Читать книгу Geheime Kräfte - Roland E. Koch - Страница 17
PHILOSOPHIE 1
ОглавлениеEin Mann hatte lange studiert, unter anderem Philosophie. Damit war er zuerst nicht weiter aufgefallen. Einige Jahre hatte er sogar Geld vom Staat bekommen, doch dann änderte sich der Wind, und viele Kommilitonen fanden lukrative Stellen oder strebten eilig danach. Eine Wirtschaftskrise kam und ging, die Zahl der Arbeitslosen stieg. Der Mann studierte, bis seine Förderung eingestellt und Studiengebühren erhoben wurden. Man schloss ihn zwangsweise aus. Vieles wurde schwieriger, die Krankenversicherung, das Wohnen, das Essen, denn er konnte nicht mehr billig die Mensa besuchen. Seine früheren Freunde ermahnten ihn regelrecht, sich endlich einen Job zu suchen. Sein Philosophieprofessor aber hatte ihm gesagt, man brauche zehn oder zwanzig Jahre, bis man die Anfänge verstanden habe.

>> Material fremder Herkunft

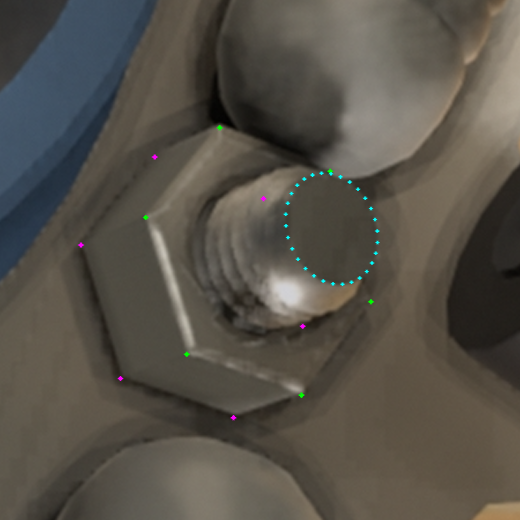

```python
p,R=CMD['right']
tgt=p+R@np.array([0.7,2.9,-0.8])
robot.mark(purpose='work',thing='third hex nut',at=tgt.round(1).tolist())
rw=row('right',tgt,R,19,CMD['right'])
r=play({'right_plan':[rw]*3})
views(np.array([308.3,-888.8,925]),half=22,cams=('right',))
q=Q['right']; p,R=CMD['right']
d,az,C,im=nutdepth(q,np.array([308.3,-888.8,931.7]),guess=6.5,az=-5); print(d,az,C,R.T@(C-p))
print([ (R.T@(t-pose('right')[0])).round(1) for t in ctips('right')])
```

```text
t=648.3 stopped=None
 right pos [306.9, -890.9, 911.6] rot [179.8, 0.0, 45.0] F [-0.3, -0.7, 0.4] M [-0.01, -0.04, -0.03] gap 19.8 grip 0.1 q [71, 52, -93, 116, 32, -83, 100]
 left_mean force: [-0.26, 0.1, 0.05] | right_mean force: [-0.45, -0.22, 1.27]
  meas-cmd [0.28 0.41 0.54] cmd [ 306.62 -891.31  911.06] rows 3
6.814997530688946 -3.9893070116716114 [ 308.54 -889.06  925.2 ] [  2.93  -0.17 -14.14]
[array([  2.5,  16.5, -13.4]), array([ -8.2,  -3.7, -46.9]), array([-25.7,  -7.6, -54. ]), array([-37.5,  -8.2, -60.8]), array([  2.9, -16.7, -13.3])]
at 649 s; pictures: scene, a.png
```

Also las er weiter, lieh sich immer neue Bücher aus. Er versuchte dies und das, aber da er nicht mehr Student war, bekam er schwer einen Job. Er arbeitete in einem Weinladen, was ihm gut gefiel. Er kannte sich ein bisschen mit Wein aus, aber die Lage stimmte nicht, und der Laden musste schließen. Die Eltern des Mannes enterbten ihn zugunsten seiner Schwester, die Beamtin geworden war und sich mehr um sie kümmerte. Eine Freundin, mit der er drei Jahre zusammen gewesen war, heiratete und bekam ein Baby.
Er wohnte in einem Dachzimmer, das sich im Winter schlecht heizen ließ und ging wie gewohnt jeden Tag zur Universität. Er bekam jetzt den Regelsatz, mit dem er meistens auskam, da er nicht mehr in Kneipen ging, auf Alkohol und Reisen verzichtete und sich kaum neue Kleidung kaufte. Im Sommer saß er im Schlosspark und las Bücher, die nichts kosteten, da er sie aus der Universitätsbibliothek ausgeliehen hatte.
So stand er eines Morgens wie immer recht spät auf, trank seinen Tee, las im Wittgenstein, ging durch den Park zur Universität, traf unterwegs ein paar Bekannte und spürte, wie er heute, genau an diesem Tag, die Anfangsgründe der Philosophie hinter sich gelassen hatte. Niemand, dachte er, könne glücklicher und zufriedener, weiser und gelassener, freier von Sorgen und Schmerzen sein als er.